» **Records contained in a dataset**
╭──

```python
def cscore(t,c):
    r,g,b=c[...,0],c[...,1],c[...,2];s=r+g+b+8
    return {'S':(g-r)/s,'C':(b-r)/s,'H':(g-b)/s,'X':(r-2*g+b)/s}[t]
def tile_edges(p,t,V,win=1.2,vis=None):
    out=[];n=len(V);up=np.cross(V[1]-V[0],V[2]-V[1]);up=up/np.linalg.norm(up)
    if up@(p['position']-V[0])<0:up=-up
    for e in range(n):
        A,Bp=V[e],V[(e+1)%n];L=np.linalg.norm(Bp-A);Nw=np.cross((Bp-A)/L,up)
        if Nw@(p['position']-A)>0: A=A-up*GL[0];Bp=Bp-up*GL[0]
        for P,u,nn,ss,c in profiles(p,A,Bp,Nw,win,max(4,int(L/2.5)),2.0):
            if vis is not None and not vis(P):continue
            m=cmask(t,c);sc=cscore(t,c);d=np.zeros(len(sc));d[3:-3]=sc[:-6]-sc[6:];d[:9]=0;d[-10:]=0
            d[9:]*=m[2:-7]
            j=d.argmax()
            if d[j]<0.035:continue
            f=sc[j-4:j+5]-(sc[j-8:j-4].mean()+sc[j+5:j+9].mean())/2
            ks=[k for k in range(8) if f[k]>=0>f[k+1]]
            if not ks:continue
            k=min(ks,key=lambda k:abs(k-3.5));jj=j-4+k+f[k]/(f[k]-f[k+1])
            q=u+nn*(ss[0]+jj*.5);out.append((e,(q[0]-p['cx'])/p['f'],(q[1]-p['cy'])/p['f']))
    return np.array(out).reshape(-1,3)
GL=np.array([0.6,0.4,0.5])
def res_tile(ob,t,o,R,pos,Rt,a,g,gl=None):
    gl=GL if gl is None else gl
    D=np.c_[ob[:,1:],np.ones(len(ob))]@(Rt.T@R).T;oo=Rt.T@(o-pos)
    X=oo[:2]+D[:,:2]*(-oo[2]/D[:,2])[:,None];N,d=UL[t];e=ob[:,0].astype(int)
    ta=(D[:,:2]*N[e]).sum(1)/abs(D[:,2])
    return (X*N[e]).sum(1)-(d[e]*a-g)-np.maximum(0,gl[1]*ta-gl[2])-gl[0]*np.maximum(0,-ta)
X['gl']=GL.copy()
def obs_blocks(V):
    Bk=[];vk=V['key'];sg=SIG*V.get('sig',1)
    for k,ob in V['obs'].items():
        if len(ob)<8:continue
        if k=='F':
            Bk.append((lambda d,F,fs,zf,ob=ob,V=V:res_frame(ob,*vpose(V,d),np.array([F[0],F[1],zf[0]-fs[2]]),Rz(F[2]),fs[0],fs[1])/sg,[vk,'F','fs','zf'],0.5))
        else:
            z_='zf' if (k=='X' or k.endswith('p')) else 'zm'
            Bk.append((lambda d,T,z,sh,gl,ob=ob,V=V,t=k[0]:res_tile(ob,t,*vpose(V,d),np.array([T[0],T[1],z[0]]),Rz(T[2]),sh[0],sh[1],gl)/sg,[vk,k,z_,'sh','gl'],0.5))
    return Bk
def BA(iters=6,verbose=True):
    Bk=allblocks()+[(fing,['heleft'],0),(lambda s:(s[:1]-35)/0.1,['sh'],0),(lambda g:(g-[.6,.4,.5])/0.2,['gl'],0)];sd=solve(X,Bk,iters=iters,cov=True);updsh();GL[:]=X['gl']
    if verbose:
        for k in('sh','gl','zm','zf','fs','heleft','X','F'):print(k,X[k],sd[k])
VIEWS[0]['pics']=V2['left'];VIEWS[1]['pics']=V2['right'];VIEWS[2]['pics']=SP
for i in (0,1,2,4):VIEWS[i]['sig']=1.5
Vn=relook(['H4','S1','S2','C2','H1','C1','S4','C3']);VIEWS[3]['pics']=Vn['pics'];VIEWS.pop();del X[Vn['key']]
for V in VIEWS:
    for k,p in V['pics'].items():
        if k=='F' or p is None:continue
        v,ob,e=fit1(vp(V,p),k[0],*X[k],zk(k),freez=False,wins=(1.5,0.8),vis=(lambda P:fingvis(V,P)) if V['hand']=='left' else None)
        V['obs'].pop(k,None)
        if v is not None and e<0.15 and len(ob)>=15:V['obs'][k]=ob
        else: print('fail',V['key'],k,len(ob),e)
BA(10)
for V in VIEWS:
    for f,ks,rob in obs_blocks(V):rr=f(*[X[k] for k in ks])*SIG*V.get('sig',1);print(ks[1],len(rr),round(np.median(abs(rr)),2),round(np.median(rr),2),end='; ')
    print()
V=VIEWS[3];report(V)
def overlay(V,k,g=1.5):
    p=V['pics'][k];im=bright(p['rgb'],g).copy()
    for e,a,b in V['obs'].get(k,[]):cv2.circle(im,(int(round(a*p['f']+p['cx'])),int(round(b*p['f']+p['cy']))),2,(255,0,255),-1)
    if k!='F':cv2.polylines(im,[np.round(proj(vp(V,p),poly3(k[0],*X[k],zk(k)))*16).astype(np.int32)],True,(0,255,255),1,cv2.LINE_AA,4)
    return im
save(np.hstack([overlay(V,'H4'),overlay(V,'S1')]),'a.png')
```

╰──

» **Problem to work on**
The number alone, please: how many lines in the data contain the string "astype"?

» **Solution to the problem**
2